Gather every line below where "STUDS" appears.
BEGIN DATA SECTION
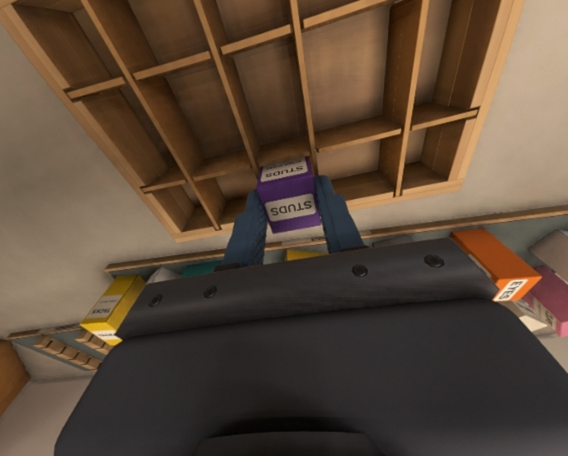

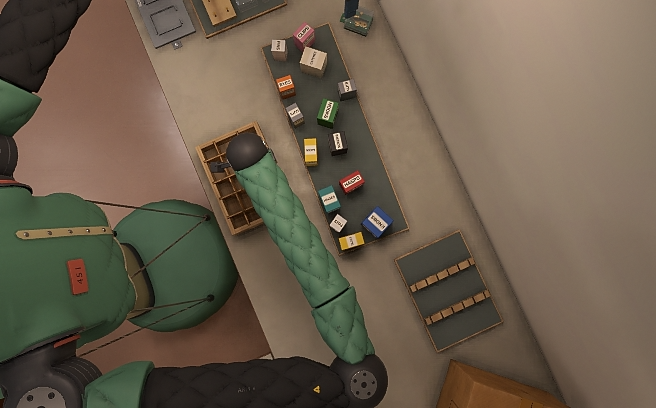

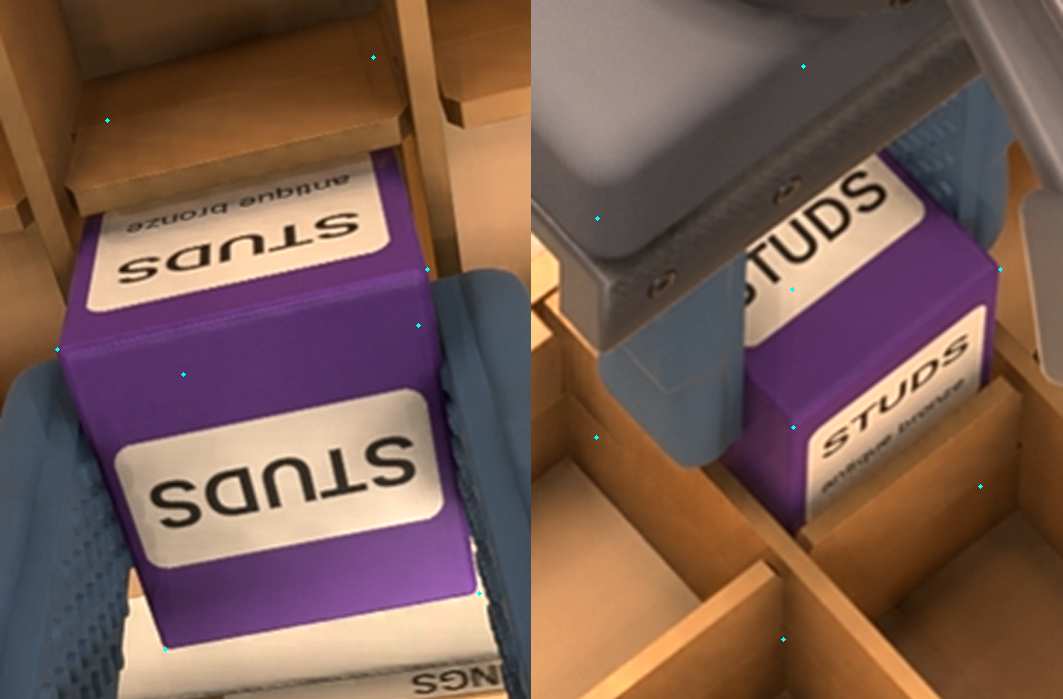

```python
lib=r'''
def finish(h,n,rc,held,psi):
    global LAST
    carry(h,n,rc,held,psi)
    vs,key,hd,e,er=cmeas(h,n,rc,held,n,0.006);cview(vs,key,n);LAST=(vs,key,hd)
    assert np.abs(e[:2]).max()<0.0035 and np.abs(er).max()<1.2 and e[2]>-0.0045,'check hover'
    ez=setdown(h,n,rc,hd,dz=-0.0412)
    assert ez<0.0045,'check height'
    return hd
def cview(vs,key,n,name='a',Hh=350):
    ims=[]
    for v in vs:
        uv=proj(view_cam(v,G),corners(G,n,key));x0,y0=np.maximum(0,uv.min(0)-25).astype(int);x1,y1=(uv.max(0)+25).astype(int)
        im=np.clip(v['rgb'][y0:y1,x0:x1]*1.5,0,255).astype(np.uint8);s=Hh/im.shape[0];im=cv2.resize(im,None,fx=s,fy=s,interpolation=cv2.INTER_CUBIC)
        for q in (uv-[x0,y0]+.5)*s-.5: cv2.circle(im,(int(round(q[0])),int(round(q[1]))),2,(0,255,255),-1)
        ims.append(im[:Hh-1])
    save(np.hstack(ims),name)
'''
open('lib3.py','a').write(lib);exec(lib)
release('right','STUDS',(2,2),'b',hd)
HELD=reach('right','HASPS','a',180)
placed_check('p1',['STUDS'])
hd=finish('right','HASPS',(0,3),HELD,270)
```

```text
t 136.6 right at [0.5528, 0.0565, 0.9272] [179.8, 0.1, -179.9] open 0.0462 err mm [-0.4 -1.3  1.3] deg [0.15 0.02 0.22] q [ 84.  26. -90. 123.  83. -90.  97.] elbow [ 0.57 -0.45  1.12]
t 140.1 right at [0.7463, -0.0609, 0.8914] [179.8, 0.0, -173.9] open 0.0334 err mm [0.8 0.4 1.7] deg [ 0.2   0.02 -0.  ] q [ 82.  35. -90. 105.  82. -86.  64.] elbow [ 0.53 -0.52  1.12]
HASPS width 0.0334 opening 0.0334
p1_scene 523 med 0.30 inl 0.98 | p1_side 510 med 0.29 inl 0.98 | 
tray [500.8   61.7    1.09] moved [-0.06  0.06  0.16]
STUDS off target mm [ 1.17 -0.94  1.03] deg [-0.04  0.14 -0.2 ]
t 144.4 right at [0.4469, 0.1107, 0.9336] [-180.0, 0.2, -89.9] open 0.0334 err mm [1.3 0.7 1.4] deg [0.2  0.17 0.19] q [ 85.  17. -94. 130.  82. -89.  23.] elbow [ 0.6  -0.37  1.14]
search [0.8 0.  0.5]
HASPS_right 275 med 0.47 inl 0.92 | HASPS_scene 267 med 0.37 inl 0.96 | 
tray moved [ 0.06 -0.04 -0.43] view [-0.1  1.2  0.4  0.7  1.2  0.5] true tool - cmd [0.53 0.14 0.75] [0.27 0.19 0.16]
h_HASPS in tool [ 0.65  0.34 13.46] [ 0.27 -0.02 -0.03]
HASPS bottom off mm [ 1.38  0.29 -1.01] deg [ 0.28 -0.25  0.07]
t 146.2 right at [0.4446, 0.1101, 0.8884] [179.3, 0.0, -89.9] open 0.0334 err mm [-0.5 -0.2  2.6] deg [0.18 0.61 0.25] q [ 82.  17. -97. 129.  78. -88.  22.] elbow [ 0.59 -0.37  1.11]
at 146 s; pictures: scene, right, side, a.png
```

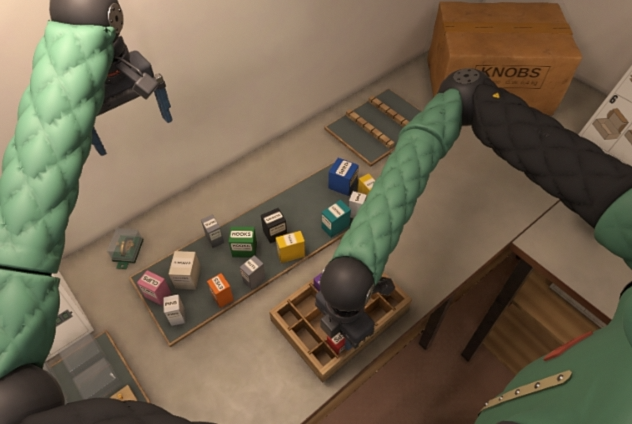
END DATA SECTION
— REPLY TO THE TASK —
release('right','STUDS',(2,2),'b',hd)
placed_check('p1',['STUDS'])
STUDS off target mm [ 1.17 -0.94  1.03] deg [-0.04  0.14 -0.2 ]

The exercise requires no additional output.